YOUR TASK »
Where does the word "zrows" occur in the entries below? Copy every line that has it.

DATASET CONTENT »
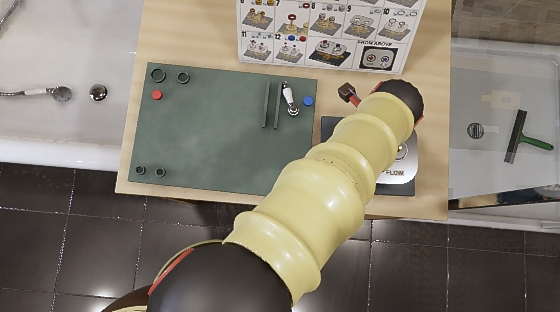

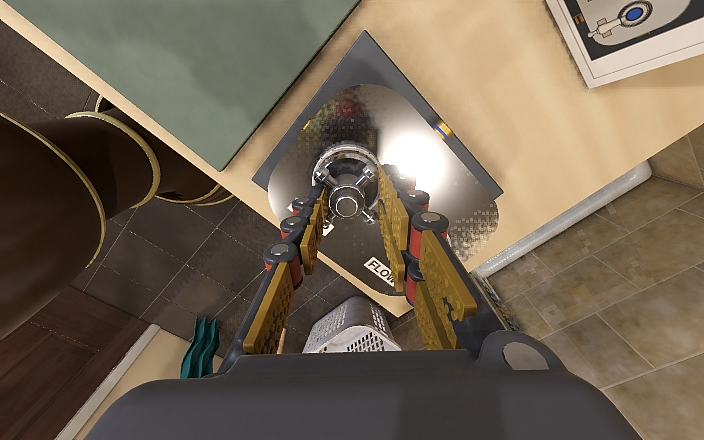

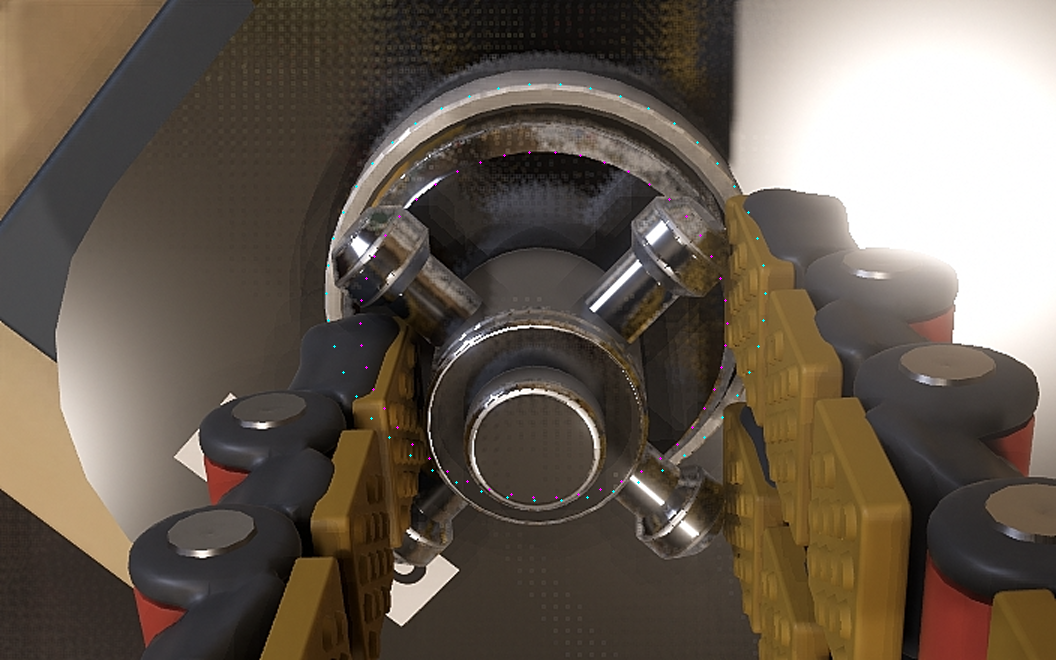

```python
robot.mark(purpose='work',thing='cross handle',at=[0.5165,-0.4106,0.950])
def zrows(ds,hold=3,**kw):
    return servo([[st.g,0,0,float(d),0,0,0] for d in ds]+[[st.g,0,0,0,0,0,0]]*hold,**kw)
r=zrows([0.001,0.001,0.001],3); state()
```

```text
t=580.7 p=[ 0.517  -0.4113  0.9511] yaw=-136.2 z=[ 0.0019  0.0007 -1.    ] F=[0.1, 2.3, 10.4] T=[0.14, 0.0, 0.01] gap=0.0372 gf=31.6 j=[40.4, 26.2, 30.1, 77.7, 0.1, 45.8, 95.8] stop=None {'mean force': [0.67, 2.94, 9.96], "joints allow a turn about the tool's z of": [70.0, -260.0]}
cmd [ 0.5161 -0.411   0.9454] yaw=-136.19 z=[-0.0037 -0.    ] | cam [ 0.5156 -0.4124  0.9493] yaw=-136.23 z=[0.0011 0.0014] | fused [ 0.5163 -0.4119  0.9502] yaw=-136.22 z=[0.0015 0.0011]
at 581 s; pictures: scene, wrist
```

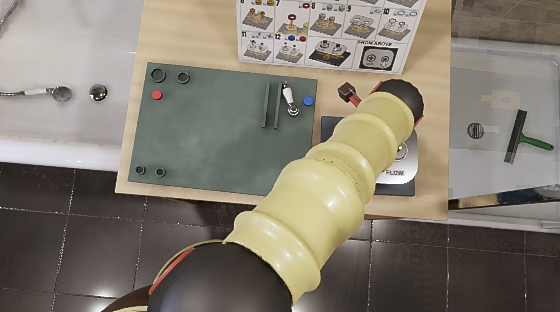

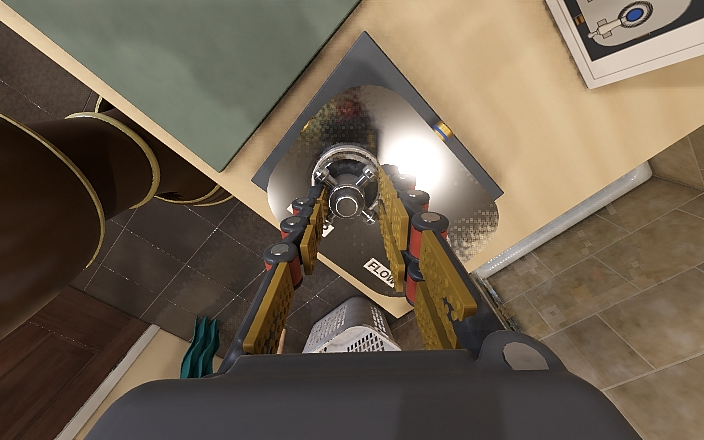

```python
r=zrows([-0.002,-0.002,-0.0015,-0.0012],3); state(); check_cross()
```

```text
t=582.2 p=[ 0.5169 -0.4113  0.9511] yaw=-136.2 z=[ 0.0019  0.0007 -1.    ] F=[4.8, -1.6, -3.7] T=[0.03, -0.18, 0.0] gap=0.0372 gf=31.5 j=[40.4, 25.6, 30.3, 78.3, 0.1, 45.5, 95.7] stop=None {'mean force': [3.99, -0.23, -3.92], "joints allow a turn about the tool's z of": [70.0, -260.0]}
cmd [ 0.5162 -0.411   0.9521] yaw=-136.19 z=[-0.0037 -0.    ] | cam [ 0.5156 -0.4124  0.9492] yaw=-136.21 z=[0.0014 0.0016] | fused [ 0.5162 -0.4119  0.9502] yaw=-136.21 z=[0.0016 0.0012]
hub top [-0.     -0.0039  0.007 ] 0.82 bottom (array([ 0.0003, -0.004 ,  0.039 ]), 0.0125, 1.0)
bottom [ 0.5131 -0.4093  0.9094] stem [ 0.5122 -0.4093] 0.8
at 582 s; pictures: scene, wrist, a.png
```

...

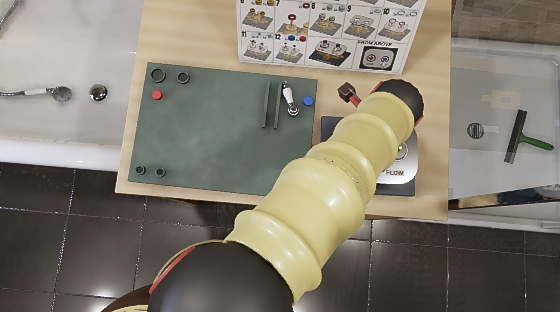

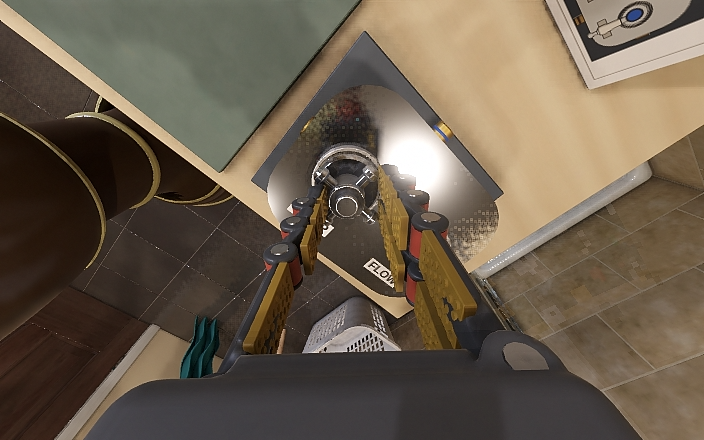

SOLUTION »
def zrows(ds,hold=3,**kw):
r=zrows([0.001,0.001,0.001],3); state()
r=zrows([-0.002,-0.002,-0.0015,-0.0012],3); state(); check_cross()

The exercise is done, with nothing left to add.